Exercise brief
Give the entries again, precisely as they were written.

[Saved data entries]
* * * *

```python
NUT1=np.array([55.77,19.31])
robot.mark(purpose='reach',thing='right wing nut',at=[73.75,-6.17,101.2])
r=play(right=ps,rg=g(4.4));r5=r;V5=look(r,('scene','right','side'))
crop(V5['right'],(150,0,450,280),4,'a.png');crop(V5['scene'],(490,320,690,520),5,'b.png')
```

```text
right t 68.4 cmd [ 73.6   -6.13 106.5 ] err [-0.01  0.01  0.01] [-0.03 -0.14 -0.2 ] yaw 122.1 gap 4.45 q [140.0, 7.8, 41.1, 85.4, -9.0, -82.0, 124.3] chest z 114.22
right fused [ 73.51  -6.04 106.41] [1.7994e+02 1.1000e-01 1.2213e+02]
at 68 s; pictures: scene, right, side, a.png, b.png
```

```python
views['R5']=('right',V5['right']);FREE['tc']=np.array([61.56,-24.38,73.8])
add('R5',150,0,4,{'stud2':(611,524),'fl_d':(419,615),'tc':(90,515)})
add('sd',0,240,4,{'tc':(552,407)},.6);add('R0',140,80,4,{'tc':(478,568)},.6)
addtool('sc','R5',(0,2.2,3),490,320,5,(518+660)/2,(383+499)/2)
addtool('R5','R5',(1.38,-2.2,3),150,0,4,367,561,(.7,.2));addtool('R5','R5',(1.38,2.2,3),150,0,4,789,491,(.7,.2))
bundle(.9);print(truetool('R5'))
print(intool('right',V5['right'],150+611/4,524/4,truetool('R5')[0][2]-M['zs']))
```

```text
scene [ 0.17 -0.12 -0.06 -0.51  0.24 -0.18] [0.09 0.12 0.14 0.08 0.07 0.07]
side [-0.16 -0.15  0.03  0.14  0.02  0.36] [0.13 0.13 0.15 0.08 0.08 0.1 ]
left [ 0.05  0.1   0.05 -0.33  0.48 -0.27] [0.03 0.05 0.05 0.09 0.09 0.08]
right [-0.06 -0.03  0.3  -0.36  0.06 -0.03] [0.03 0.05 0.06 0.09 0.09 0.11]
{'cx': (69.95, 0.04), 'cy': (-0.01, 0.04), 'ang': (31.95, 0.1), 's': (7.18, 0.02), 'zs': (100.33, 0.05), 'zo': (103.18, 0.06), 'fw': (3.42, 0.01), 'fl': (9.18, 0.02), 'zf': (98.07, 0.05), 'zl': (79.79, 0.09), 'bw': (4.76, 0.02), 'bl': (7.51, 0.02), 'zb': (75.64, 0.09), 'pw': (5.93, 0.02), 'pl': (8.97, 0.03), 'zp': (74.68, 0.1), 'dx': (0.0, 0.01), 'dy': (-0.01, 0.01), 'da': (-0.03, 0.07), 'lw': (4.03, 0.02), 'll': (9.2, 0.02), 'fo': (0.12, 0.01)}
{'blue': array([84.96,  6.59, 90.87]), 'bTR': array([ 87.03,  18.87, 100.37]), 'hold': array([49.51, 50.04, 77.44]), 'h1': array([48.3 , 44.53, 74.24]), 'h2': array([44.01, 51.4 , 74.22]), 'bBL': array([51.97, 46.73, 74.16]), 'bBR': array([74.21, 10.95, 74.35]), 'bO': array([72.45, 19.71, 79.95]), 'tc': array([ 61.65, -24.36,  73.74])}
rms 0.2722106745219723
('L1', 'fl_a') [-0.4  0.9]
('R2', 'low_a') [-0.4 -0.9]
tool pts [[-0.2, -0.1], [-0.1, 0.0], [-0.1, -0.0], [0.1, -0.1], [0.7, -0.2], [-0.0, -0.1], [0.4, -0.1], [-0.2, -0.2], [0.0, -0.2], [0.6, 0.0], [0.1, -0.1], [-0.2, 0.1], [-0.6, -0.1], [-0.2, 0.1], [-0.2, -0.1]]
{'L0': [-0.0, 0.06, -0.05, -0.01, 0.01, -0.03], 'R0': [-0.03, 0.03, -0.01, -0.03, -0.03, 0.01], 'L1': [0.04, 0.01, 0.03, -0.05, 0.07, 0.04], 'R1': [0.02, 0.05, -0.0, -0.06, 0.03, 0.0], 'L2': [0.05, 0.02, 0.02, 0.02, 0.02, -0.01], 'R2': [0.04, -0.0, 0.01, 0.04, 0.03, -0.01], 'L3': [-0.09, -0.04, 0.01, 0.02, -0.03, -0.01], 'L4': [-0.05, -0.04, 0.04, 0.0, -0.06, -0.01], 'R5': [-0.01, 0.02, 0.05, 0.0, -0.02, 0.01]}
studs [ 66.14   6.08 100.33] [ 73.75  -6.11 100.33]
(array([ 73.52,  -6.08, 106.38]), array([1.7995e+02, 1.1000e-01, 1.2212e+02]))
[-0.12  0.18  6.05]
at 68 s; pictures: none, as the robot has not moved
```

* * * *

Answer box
```python
NUT1=np.array([55.77,19.31])
robot.mark(purpose='reach',thing='right wing nut',at=[73.75,-6.17,101.2])
r=play(right=ps,rg=g(4.4));r5=r;V5=look(r,('scene','right','side'))
crop(V5['right'],(150,0,450,280),4,'a.png');crop(V5['scene'],(490,320,690,520),5,'b.png')
```

```text
right t 68.4 cmd [ 73.6   -6.13 106.5 ] err [-0.01  0.01  0.01] [-0.03 -0.14 -0.2 ] yaw 122.1 gap 4.45 q [140.0, 7.8, 41.1, 85.4, -9.0, -82.0, 124.3] chest z 114.22
right fused [ 73.51  -6.04 106.41] [1.7994e+02 1.1000e-01 1.2213e+02]
at 68 s; pictures: scene, right, side, a.png, b.png
```

```python
views['R5']=('right',V5['right']);FREE['tc']=np.array([61.56,-24.38,73.8])
add('R5',150,0,4,{'stud2':(611,524),'fl_d':(419,615),'tc':(90,515)})
add('sd',0,240,4,{'tc':(552,407)},.6);add('R0',140,80,4,{'tc':(478,568)},.6)
addtool('sc','R5',(0,2.2,3),490,320,5,(518+660)/2,(383+499)/2)
addtool('R5','R5',(1.38,-2.2,3),150,0,4,367,561,(.7,.2));addtool('R5','R5',(1.38,2.2,3),150,0,4,789,491,(.7,.2))
bundle(.9);print(truetool('R5'))
print(intool('right',V5['right'],150+611/4,524/4,truetool('R5')[0][2]-M['zs']))
```

```text
scene [ 0.17 -0.12 -0.06 -0.51  0.24 -0.18] [0.09 0.12 0.14 0.08 0.07 0.07]
side [-0.16 -0.15  0.03  0.14  0.02  0.36] [0.13 0.13 0.15 0.08 0.08 0.1 ]
left [ 0.05  0.1   0.05 -0.33  0.48 -0.27] [0.03 0.05 0.05 0.09 0.09 0.08]
right [-0.06 -0.03  0.3  -0.36  0.06 -0.03] [0.03 0.05 0.06 0.09 0.09 0.11]
{'cx': (69.95, 0.04), 'cy': (-0.01, 0.04), 'ang': (31.95, 0.1), 's': (7.18, 0.02), 'zs': (100.33, 0.05), 'zo': (103.18, 0.06), 'fw': (3.42, 0.01), 'fl': (9.18, 0.02), 'zf': (98.07, 0.05), 'zl': (79.79, 0.09), 'bw': (4.76, 0.02), 'bl': (7.51, 0.02), 'zb': (75.64, 0.09), 'pw': (5.93, 0.02), 'pl': (8.97, 0.03), 'zp': (74.68, 0.1), 'dx': (0.0, 0.01), 'dy': (-0.01, 0.01), 'da': (-0.03, 0.07), 'lw': (4.03, 0.02), 'll': (9.2, 0.02), 'fo': (0.12, 0.01)}
{'blue': array([84.96,  6.59, 90.87]), 'bTR': array([ 87.03,  18.87, 100.37]), 'hold': array([49.51, 50.04, 77.44]), 'h1': array([48.3 , 44.53, 74.24]), 'h2': array([44.01, 51.4 , 74.22]), 'bBL': array([51.97, 46.73, 74.16]), 'bBR': array([74.21, 10.95, 74.35]), 'bO': array([72.45, 19.71, 79.95]), 'tc': array([ 61.65, -24.36,  73.74])}
rms 0.2722106745219723
('L1', 'fl_a') [-0.4  0.9]
('R2', 'low_a') [-0.4 -0.9]
tool pts [[-0.2, -0.1], [-0.1, 0.0], [-0.1, -0.0], [0.1, -0.1], [0.7, -0.2], [-0.0, -0.1], [0.4, -0.1], [-0.2, -0.2], [0.0, -0.2], [0.6, 0.0], [0.1, -0.1], [-0.2, 0.1], [-0.6, -0.1], [-0.2, 0.1], [-0.2, -0.1]]
{'L0': [-0.0, 0.06, -0.05, -0.01, 0.01, -0.03], 'R0': [-0.03, 0.03, -0.01, -0.03, -0.03, 0.01], 'L1': [0.04, 0.01, 0.03, -0.05, 0.07, 0.04], 'R1': [0.02, 0.05, -0.0, -0.06, 0.03, 0.0], 'L2': [0.05, 0.02, 0.02, 0.02, 0.02, -0.01], 'R2': [0.04, -0.0, 0.01, 0.04, 0.03, -0.01], 'L3': [-0.09, -0.04, 0.01, 0.02, -0.03, -0.01], 'L4': [-0.05, -0.04, 0.04, 0.0, -0.06, -0.01], 'R5': [-0.01, 0.02, 0.05, 0.0, -0.02, 0.01]}
studs [ 66.14   6.08 100.33] [ 73.75  -6.11 100.33]
(array([ 73.52,  -6.08, 106.38]), array([1.7995e+02, 1.1000e-01, 1.2212e+02]))
[-0.12  0.18  6.05]
at 68 s; pictures: none, as the robot has not moved
```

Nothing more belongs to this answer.